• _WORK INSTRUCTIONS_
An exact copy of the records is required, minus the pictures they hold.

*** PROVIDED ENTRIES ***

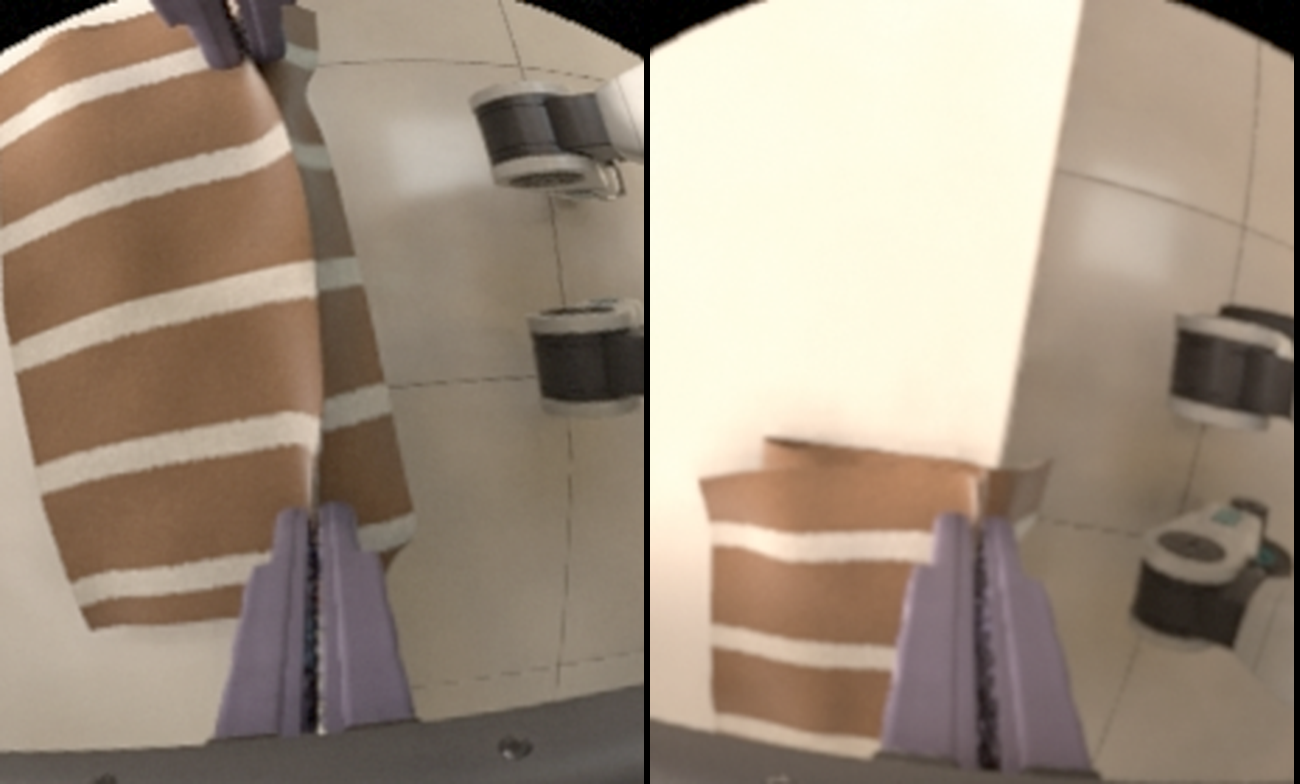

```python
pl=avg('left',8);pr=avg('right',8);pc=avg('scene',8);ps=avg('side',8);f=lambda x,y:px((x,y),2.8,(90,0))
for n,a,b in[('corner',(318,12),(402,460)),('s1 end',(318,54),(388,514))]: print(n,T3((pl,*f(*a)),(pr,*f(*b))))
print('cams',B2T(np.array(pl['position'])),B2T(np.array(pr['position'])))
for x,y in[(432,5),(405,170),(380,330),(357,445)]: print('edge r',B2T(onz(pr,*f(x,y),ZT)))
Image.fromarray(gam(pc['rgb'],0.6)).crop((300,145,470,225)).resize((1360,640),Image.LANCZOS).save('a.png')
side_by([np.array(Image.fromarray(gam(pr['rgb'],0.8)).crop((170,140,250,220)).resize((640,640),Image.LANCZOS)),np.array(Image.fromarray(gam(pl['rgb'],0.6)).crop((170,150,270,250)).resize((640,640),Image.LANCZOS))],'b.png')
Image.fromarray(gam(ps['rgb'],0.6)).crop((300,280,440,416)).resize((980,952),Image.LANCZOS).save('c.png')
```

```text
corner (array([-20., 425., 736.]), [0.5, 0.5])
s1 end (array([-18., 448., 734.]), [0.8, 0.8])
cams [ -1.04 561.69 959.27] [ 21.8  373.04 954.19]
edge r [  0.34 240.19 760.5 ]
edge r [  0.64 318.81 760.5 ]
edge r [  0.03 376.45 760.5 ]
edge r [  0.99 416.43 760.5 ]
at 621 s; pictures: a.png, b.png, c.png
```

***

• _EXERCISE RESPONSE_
```python
pl=avg('left',8);pr=avg('right',8);pc=avg('scene',8);ps=avg('side',8);f=lambda x,y:px((x,y),2.8,(90,0))
for n,a,b in[('corner',(318,12),(402,460)),('s1 end',(318,54),(388,514))]: print(n,T3((pl,*f(*a)),(pr,*f(*b))))
print('cams',B2T(np.array(pl['position'])),B2T(np.array(pr['position'])))
for x,y in[(432,5),(405,170),(380,330),(357,445)]: print('edge r',B2T(onz(pr,*f(x,y),ZT)))
Image.fromarray(gam(pc['rgb'],0.6)).crop((300,145,470,225)).resize((1360,640),Image.LANCZOS).save('a.png')
side_by([np.array(Image.fromarray(gam(pr['rgb'],0.8)).crop((170,140,250,220)).resize((640,640),Image.LANCZOS)),np.array(Image.fromarray(gam(pl['rgb'],0.6)).crop((170,150,270,250)).resize((640,640),Image.LANCZOS))],'b.png')
Image.fromarray(gam(ps['rgb'],0.6)).crop((300,280,440,416)).resize((980,952),Image.LANCZOS).save('c.png')
```

```text
corner (array([-20., 425., 736.]), [0.5, 0.5])
s1 end (array([-18., 448., 734.]), [0.8, 0.8])
cams [ -1.04 561.69 959.27] [ 21.8  373.04 954.19]
edge r [  0.34 240.19 760.5 ]
edge r [  0.64 318.81 760.5 ]
edge r [  0.03 376.45 760.5 ]
edge r [  0.99 416.43 760.5 ]
at 621 s; pictures: a.png, b.png, c.png
```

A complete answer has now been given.